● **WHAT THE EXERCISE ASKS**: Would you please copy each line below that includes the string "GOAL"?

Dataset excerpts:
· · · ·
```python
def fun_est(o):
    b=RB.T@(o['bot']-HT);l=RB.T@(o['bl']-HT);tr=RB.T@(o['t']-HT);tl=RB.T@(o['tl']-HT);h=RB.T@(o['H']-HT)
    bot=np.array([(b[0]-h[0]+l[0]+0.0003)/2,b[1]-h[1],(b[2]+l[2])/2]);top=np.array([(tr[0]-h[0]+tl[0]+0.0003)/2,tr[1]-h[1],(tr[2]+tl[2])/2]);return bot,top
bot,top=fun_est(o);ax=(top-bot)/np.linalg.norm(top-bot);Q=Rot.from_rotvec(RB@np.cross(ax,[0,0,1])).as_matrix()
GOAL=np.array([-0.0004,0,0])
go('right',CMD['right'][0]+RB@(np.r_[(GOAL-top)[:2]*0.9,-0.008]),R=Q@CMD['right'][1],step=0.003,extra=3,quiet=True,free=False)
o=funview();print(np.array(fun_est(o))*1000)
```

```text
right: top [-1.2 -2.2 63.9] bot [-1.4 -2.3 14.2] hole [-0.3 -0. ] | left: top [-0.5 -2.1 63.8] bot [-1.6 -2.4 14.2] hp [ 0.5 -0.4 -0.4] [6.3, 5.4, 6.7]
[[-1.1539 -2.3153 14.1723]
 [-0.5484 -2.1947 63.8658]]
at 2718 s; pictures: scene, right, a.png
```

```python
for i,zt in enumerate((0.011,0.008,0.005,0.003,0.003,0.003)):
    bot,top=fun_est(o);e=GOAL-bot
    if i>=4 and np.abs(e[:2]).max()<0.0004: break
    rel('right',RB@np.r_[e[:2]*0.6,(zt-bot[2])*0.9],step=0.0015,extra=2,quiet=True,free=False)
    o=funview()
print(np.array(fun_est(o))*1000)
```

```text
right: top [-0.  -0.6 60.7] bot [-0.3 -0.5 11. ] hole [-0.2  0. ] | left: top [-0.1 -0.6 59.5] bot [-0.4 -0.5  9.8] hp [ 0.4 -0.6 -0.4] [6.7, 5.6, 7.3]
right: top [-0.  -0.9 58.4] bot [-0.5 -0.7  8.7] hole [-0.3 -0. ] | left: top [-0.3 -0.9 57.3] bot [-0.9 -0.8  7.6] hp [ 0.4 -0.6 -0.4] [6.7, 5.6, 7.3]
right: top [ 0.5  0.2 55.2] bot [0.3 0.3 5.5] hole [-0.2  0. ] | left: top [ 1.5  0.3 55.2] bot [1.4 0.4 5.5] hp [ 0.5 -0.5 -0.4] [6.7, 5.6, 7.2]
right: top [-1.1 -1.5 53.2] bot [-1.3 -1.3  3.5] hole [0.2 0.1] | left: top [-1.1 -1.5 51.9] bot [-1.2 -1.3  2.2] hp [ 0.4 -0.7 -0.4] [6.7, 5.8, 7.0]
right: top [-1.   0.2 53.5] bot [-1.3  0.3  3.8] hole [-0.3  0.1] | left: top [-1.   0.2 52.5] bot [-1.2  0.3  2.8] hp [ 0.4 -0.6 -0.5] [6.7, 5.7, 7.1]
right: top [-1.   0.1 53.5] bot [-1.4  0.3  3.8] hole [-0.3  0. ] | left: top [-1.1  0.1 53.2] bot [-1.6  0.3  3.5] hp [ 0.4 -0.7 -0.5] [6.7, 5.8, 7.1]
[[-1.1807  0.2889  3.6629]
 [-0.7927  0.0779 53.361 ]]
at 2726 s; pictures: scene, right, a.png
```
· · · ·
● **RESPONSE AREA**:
GOAL=np.array([-0.0004,0,0])
go('right',CMD['right'][0]+RB@(np.r_[(GOAL-top)[:2]*0.9,-0.008]),R=Q@CMD['right'][1],step=0.003,extra=3,quiet=True,free=False)
    bot,top=fun_est(o);e=GOAL-bot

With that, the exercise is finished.